Not soll ja bekanntlich erfinderisch machen und – so durfte ich es mir auch schon oft anhören – man müsse dann halt nach neuen Alternativen suchen. Für vieles in unserem Alltag mag dies ja stimmen. Schlangen vorm Bäcker, die eigentlich keine mehr sind, weil alle 2 M voneinander entfernt stehen, Leute, die nicht sagen, ob und wo da überhaupt eine Schlange ist, Busse, die nur noch in der Mitte ihre Türen öffnen und und und… Hier gilt es aber nicht nur für uns, umzudenken und vielleicht einmal mehr nachzufragen. Wer nicht sagt, dass das Ende der Schlange 8 M weiter weg ist, darf sich am Ende auch nicht über den blinden Ladengast beschweren, wenn er sich – scheinbar dreist – vorgedrängelt hat. Nicht nur wir können reden, die Sehenden könnten es auch! Gleiches gilt für die Busproblematik. Natürlich könnten wir darauf bestehen, dass der Fahrer mal die Außenlautsprecher des busses einschaltet und die Linie durchsagt, wir können aber auch zur Not beharlich vorne klopfen, bis geöffnet wird, freundlich die Linie erfragen; beim nächsten Mal wird der Fahrer es besser wissen und auch machen. Wer sich beim Einkaufen nicht anfassen lassen möchte, auch nicht hinten an der Schulter, weil überängstliche Geschäftsführer es so verlangen, sollte sich (oder die Leitung) jedoch ernsthaft fragen, ob der Verkäuferjob in Zeiten von Corona überhaupt noch das „Richtige“ für ihn oder sie ist. Denn ob nun vom Kunden berührt oder selber beim Wegräumen das angefasst, was hundert Kunden zuvor schon in den Händen hielten, macht doch am Ende des Tages keinen all zu großen Unterschied.

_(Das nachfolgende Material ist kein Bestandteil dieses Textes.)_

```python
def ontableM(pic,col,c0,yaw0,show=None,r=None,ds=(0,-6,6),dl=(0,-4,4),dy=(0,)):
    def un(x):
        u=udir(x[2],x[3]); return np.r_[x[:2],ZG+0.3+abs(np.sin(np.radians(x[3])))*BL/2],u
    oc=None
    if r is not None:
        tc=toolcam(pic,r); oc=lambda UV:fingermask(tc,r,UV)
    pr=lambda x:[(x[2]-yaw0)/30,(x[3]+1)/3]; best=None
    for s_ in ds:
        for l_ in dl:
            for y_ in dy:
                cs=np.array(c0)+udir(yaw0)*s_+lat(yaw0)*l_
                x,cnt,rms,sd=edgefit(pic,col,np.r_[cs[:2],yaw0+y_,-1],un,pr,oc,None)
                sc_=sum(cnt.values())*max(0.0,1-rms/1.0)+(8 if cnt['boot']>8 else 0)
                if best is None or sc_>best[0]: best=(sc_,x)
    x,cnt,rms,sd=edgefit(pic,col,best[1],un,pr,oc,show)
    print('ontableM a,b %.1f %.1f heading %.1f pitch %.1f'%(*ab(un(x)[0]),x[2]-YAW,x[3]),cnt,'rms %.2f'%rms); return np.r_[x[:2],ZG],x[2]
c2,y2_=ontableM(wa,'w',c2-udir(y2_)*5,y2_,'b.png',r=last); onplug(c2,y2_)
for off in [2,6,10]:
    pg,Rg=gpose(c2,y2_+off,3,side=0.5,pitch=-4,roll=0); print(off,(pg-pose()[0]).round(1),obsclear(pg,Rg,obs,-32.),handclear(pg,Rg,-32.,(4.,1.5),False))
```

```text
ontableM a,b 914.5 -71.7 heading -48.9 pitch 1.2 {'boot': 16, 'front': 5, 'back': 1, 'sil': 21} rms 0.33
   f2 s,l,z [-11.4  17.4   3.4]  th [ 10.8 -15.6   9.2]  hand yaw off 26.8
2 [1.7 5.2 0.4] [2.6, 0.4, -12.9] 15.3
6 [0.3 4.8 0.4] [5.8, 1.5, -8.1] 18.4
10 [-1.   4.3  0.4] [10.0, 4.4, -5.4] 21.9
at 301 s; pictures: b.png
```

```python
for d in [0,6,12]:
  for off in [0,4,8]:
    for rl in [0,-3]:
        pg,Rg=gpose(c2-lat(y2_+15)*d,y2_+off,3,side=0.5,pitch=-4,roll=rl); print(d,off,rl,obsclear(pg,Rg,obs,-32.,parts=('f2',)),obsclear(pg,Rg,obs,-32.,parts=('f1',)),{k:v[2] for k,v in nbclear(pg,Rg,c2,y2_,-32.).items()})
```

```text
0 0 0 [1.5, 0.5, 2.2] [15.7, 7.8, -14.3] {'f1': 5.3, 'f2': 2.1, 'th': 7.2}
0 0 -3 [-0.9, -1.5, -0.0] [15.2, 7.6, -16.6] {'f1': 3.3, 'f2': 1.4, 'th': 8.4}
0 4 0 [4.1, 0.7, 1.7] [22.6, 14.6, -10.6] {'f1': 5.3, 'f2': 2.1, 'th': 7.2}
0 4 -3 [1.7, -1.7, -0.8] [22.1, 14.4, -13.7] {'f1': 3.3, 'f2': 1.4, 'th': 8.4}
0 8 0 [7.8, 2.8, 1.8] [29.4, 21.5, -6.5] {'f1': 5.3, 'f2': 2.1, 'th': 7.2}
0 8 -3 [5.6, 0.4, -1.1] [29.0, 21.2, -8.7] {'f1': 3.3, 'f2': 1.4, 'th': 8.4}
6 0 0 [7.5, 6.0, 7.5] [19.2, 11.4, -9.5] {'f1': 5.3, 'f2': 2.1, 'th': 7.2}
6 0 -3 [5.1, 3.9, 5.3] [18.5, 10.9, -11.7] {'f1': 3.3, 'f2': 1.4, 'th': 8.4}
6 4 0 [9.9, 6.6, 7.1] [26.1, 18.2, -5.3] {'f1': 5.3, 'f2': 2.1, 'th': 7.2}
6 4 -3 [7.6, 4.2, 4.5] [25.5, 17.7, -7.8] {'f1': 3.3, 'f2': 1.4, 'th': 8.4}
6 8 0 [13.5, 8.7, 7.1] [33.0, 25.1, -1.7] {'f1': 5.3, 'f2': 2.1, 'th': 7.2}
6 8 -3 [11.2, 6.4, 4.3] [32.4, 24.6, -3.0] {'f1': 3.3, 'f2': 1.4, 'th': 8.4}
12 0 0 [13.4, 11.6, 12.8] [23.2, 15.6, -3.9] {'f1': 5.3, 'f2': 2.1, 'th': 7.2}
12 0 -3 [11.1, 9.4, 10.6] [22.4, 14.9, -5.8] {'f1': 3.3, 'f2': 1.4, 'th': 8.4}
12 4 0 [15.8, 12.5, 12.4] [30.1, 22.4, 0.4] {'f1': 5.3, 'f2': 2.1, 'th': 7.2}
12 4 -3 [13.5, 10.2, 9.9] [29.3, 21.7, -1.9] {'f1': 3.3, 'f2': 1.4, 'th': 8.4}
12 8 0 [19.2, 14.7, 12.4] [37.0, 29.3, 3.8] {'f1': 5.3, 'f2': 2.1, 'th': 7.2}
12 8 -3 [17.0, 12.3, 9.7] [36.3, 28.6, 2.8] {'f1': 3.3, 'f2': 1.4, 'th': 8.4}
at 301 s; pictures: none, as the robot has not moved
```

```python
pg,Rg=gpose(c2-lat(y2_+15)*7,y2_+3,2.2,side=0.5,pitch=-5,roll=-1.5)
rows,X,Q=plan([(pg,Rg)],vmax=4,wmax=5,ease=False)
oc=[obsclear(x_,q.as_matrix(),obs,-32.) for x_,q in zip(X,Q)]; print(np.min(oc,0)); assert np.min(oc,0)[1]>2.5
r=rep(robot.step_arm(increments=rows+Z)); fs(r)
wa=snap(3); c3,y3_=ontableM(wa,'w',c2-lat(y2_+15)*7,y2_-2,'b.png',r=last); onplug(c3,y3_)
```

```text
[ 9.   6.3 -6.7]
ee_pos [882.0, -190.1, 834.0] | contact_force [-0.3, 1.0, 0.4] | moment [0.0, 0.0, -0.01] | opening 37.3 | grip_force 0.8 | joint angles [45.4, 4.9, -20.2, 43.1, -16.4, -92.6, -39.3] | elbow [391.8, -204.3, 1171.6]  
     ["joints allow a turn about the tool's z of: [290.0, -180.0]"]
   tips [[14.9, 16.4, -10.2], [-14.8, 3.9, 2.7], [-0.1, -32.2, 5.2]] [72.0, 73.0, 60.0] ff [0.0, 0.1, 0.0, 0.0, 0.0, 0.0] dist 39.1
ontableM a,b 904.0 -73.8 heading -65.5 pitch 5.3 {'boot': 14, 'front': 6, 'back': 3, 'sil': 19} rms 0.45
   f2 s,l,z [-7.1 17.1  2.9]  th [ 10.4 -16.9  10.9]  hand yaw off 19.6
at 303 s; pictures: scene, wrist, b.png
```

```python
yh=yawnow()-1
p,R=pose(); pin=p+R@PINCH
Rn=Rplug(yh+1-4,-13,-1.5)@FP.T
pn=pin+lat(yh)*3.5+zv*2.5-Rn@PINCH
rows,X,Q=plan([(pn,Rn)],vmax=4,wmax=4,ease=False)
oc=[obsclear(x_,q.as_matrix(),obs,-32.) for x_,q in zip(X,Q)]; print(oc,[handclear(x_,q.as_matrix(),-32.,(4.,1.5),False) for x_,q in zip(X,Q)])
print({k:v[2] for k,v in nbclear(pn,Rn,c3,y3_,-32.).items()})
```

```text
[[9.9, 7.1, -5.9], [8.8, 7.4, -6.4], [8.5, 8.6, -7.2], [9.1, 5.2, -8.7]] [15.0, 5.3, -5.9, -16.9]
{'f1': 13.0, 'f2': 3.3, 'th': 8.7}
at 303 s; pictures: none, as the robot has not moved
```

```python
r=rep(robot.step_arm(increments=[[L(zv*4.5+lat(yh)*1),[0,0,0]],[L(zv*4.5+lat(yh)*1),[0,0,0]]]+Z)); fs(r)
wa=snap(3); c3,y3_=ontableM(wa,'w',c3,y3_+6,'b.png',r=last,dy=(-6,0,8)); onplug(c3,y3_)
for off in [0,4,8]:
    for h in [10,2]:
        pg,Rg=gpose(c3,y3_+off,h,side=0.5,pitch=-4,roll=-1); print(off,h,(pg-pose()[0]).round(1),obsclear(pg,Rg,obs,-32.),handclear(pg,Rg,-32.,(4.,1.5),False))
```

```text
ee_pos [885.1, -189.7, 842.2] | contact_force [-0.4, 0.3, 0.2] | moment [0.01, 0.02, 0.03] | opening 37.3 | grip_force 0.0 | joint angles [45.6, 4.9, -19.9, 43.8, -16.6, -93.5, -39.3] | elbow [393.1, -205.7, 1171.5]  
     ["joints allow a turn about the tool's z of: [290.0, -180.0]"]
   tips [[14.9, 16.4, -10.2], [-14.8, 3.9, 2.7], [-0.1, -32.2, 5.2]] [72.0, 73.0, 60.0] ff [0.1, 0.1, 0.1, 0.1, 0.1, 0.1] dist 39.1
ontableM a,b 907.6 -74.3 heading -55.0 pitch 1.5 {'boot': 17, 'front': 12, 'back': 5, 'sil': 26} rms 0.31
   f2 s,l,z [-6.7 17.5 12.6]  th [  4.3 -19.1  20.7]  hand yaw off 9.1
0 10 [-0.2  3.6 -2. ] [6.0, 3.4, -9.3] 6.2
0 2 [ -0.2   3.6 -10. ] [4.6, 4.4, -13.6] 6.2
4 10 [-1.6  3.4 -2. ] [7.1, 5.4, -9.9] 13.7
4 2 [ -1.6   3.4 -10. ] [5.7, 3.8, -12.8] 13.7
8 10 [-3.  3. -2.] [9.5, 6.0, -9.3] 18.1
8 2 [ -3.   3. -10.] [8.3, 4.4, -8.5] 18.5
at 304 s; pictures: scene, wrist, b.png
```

Wir können aber auch weiter meckern und uns darüber auslassen, wie schlecht es uns zur Zeit geht, wie schwer wir es doch haben und wie stark auch – oder vor allem – uns diese Pandemie einschränkt. Alltag ist nicht einfach, weder vor noch gerade jetzt während der Einschränkungen, aber wir müssen selbigen nicht noch komplizierter machen, als eh schon geschehen. Natürlich gibt es an der einen oder anderen Stelle Dinge, die nervig sind, aber wenn ich immer wieder, auch in Artikeln, lese, wie schwer wir es doch haben und wie stark betroffen wir von Regelungen & co. doch sind, dann kriege ich – sorry – erst recht die Krise.